Notice how Mr. Peacock pops up on both the Williams and the Ayler, for one; and listen how Graves on the New York Art Quartet track doesn't sound all that different from Williams on the Spring track. And how Sunny Murray and Alan Dawson's approaches couldn't be more disparate but how they share that common factor of being 100% in line w/ the concept of the tenor-sax led band they're playing in (Albert Ayler's and Booker Ervin's, respectively). And *do not* sleep on "Barb's Song to the Wizard," composed by Williams (apparently w/ the transcription aid of Herbie Hancock) but actually a piano/bass duet; it is gorgeous, haunting, drummerless and absolutely sui generis in the idiom (as before, name another piece released on Blue Note on which the leader of the album and composer of the track does not actually play--especially when that leader-composer is a, gasp!, drummer; I'm not sure you'd find such an example).
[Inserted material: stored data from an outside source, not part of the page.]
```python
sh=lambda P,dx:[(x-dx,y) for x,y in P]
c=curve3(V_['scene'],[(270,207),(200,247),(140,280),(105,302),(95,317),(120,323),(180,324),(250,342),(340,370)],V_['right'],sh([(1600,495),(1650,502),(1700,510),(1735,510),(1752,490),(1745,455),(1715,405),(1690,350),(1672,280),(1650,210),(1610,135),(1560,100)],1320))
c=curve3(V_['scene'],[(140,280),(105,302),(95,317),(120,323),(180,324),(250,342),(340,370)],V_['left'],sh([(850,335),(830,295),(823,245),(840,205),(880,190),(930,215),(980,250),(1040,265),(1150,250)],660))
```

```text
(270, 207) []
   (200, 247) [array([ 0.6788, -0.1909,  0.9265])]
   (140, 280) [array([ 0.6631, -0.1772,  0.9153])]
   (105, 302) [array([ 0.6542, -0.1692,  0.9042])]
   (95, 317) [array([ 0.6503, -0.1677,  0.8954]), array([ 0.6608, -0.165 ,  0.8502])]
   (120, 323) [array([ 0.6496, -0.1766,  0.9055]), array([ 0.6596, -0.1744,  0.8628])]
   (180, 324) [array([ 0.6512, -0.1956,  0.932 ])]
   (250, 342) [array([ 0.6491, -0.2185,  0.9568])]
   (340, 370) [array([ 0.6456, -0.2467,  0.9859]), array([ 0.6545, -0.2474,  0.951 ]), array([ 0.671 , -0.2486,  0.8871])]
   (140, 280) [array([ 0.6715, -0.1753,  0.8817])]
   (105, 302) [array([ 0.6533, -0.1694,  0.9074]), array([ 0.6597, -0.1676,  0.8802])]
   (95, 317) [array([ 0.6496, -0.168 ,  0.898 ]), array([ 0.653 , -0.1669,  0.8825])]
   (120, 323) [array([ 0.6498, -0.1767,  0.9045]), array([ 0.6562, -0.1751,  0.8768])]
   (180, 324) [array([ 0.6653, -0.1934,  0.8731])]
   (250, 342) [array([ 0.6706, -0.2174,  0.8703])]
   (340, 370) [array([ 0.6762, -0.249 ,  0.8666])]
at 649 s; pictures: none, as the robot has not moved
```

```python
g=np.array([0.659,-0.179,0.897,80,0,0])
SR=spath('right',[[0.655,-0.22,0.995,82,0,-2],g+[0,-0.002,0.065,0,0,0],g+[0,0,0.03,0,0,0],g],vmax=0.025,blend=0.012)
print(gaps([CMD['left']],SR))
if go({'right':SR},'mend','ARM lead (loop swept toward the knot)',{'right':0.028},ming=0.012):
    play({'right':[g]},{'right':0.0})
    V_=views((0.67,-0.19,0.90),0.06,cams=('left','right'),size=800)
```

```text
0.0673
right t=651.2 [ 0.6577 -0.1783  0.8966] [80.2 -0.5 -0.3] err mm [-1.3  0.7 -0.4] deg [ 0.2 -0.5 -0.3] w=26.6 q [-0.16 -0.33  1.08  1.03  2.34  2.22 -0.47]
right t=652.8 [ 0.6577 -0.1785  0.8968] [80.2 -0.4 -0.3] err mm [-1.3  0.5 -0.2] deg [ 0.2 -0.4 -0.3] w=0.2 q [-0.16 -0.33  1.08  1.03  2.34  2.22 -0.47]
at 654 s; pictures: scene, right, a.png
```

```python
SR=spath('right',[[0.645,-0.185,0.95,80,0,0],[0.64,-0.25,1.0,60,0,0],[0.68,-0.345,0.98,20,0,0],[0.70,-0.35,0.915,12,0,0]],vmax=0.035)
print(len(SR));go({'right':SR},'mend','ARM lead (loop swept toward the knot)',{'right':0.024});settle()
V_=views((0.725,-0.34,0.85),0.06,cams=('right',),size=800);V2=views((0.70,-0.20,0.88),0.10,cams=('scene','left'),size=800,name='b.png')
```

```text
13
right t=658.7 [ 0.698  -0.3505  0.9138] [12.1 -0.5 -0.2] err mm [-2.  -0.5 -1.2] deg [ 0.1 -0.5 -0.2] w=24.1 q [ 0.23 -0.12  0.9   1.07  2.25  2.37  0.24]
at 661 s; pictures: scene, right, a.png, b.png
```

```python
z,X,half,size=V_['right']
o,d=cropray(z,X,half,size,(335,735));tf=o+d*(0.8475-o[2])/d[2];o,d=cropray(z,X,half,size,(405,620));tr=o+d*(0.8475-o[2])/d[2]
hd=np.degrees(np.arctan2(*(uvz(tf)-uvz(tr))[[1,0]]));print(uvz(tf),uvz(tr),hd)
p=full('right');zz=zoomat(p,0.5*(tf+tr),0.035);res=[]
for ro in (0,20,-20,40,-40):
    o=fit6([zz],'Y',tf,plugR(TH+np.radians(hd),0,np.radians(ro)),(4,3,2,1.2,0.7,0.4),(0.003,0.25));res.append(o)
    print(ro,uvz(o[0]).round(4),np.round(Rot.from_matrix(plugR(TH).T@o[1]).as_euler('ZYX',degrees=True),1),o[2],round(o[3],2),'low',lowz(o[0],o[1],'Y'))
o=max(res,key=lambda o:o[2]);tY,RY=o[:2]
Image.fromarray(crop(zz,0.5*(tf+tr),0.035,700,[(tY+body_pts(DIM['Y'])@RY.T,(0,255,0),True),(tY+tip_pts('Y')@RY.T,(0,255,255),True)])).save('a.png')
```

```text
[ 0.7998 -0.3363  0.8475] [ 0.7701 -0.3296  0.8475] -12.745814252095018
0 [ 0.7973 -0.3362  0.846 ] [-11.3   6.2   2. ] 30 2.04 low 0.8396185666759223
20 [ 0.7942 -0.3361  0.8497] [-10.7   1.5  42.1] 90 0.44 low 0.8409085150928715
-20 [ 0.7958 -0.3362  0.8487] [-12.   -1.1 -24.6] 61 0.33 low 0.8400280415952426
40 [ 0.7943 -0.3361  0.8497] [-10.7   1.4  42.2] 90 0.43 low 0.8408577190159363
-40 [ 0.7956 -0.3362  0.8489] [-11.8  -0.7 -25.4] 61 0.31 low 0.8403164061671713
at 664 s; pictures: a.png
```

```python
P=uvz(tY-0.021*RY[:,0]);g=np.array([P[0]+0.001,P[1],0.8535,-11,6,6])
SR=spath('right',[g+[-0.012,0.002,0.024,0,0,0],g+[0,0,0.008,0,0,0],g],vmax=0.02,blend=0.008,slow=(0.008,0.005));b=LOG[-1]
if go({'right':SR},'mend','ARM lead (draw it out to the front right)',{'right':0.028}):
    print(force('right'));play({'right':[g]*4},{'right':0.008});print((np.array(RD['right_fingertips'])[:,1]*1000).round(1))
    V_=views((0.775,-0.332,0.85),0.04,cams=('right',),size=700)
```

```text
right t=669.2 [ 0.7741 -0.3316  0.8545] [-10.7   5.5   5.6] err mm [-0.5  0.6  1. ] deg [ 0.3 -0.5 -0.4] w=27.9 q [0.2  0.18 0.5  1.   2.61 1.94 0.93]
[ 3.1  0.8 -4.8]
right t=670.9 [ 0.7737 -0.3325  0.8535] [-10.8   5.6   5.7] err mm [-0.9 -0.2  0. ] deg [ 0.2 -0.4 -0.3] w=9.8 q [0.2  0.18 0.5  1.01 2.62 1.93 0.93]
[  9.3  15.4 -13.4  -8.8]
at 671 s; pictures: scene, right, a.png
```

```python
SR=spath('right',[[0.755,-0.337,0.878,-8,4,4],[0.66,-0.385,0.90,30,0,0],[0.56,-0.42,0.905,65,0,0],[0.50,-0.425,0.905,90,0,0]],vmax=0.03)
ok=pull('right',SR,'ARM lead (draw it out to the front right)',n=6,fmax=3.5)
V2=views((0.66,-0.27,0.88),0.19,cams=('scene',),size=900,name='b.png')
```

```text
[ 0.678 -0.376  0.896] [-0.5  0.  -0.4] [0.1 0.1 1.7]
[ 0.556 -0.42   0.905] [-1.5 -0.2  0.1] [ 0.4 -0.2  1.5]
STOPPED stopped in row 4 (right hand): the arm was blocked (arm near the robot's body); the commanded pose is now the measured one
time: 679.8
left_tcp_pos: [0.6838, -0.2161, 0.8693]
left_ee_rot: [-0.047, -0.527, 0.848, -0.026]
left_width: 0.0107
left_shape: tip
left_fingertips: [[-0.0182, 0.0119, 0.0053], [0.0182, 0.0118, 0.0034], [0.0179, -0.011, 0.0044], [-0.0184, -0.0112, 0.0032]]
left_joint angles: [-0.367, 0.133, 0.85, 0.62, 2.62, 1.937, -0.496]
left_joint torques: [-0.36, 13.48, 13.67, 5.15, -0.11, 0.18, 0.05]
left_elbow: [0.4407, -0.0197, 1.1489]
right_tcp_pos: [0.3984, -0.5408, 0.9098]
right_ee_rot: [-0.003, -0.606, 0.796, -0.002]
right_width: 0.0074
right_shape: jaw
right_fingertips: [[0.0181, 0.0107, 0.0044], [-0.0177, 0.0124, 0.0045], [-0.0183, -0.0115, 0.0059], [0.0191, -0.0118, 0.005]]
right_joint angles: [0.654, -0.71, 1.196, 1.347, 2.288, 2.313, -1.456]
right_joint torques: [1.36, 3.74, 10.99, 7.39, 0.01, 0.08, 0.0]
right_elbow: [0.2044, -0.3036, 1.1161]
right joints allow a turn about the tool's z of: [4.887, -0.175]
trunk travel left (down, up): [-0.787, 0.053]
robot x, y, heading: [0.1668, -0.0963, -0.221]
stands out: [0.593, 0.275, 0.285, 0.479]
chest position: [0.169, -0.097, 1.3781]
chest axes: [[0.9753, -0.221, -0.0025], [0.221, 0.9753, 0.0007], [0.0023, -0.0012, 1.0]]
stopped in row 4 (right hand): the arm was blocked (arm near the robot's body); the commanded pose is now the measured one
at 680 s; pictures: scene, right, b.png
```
Here's the mix as a zipped folder of 5 MP3s:
DFSBP July 4th mixtape: Independents day
And here's the tracklist:
1) Anthony Williams - From Before (Williams)
from Spring, rec. 8/12/65
with Sam Rivers and Wayne Shorter (ts), Herbie Hancock (p), Gary Peacock (b), Williams (d)
2) Albert Ayler Quartet - Tune Q (Ayler)
from Holy Ghost, rec. 9/3/64
with Ayler (ts), Don Cherry (cornet), Peacock (b)
3) Booker Ervin - A Lunar Tune (Ervin)
from The Freedom Book, rec. 12/3/63
with Ervin (ts), Jaki Byard (p), Richard Davis (b), Alan Dawson (d)
4) The New York Art Quartet - Mohawk (Charlie Parker)
from Mohawk, rec. (I think) 6/??/65
with John Tchicai (as), Roswell Rudd (tb), Reggie Workman (b), Milford Graves (d)
5) Anthony Williams - Barb's Song to the Wizard (Williams)
from Life Time, rec. 8.(21 or 24).64
with Hancock (p), Ron Carter (b)
*****
Secondly : If you happen to be in Brooklyn, come see STATS show #2.5 this Saturday, 7/5!
[bands listed from latest to earliest, i.e., we headline]
*STATS (formerly Stay FKD)
*Normal Love (brutal chamber prog from Philly)
*Period (Charlie Looker from Extra Life and ex-Zs + Mike Pride of many, many bands)
*No Courage (a new band in the style of hardcore) - sorry, no Web presence that I know of...
8pm, $6
@248BS
(248 Monroe St between Marcy and Nostrand in Bed-Stuy-->
just a few blocks from the G train at Bedford-Nostrand)
*****
Thirdly: My thoughts on two of the raddest discs released in '08 thus far-->
*Dennis Wilson's Pacific Ocean Blue (reissue)
*Melvins' Nude with Boots
Thanks for this Hank, a nice wee selection. Right, must dash: urgently need to chase down some Jaki Byard and Booker Ervin records.
ReplyDeleteI'd love the chance to check out this mixtape, but clicking on the link doesn't seem to work. Have you taken the .zip file down or am I have I just not figured out how to access it?